Industry Benchmarks (What is considered "Good"?)
Because running an Airbnb is closer to a part-time job than a passive investment, the required ROI thresholds are understandably higher.
| Airbnb ROI | Evaluation | Market Context |
|---|---|---|
| < 10% | Poor | Usually unacceptable given the work. Better off using it as a long-term rental. |
| 12% - 15% | Average / Baseline | A solid baseline target for a heavily managed property in a stable market. |
| 15% - 20% | Good / Strong | Indicates excellent pricing strategy, high occupancy, and controlled expenses. |
| 20%+ | Exceptional | Often achieved by self-managing, buying at a steep discount, or operating highly unique/experiential properties (e.g., luxury treehouses, glamping). |
Crucial Caveat: If you are paying a full-service STR property manager (who typically charge 20% to 30% of gross revenue), achieving a 15%+ ROI becomes exceedingly difficult. The highest ROIs are almost exclusively achieved by hosts who self-manage.
Common Mistakes to Avoid
- Underestimating the Furnishing Budget: Slapping together cheap IKEA furniture and used mattresses will destroy your ROI via bad reviews. You must budget $10,000 to $30,000 to furnish a property durably and photogenically. High design drives high occupancy, which drives ROI. This capital must be included in your denominator.

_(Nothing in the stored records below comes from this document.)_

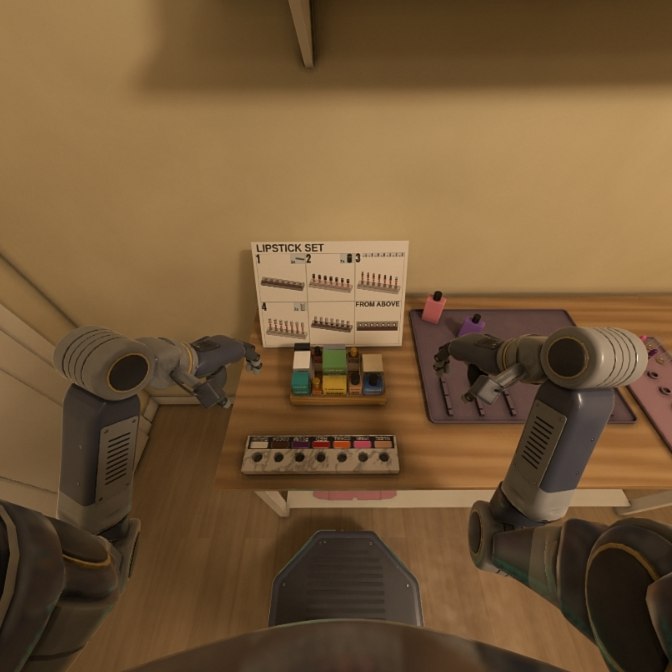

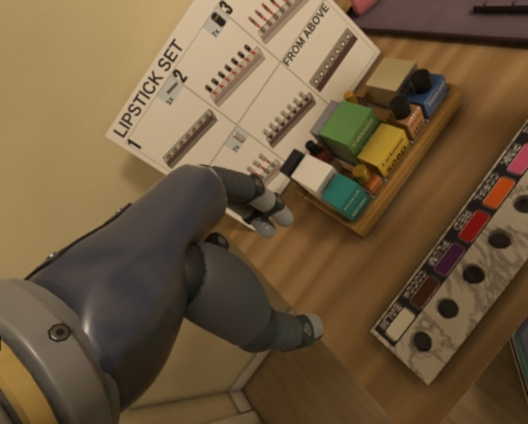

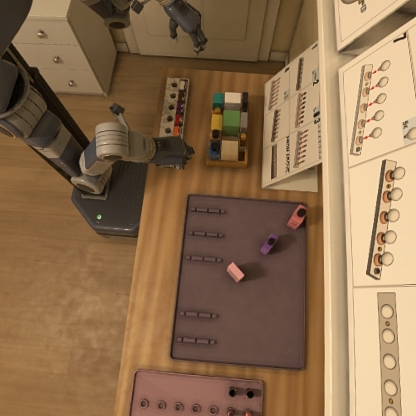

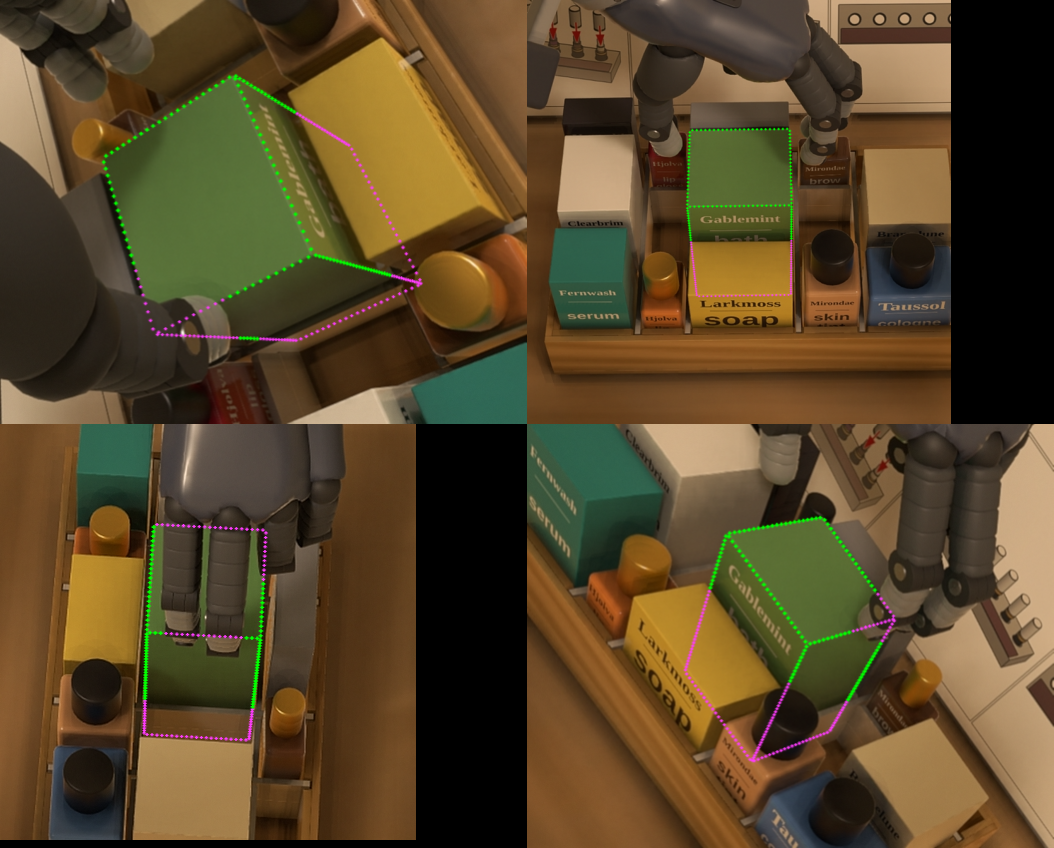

- Ignoring Regulatory Risk: The most devastating mistake an STR investor can make is projecting a 20% ROI without factoring in local zoning laws. If a municipality bans short-term rentals tomorrow (which happens frequently), you are forced to pivot to a long-term rental model. If the property cannot at least break even as a long-term rental, you could face financial ruin.
Summary & Next Steps
A "good" Airbnb ROI is one that thoroughly compensates you for the operational gravity of the hospitality business, generally sitting above the 15% mark. The key to hitting these numbers is meticulous underwriting: overestimating your expenses, underestimating your nightly rates, and rigorously managing your reviews. Before investing a dime in furnishings, ensure you have modeled the worst-case vacancy scenario to protect your downside.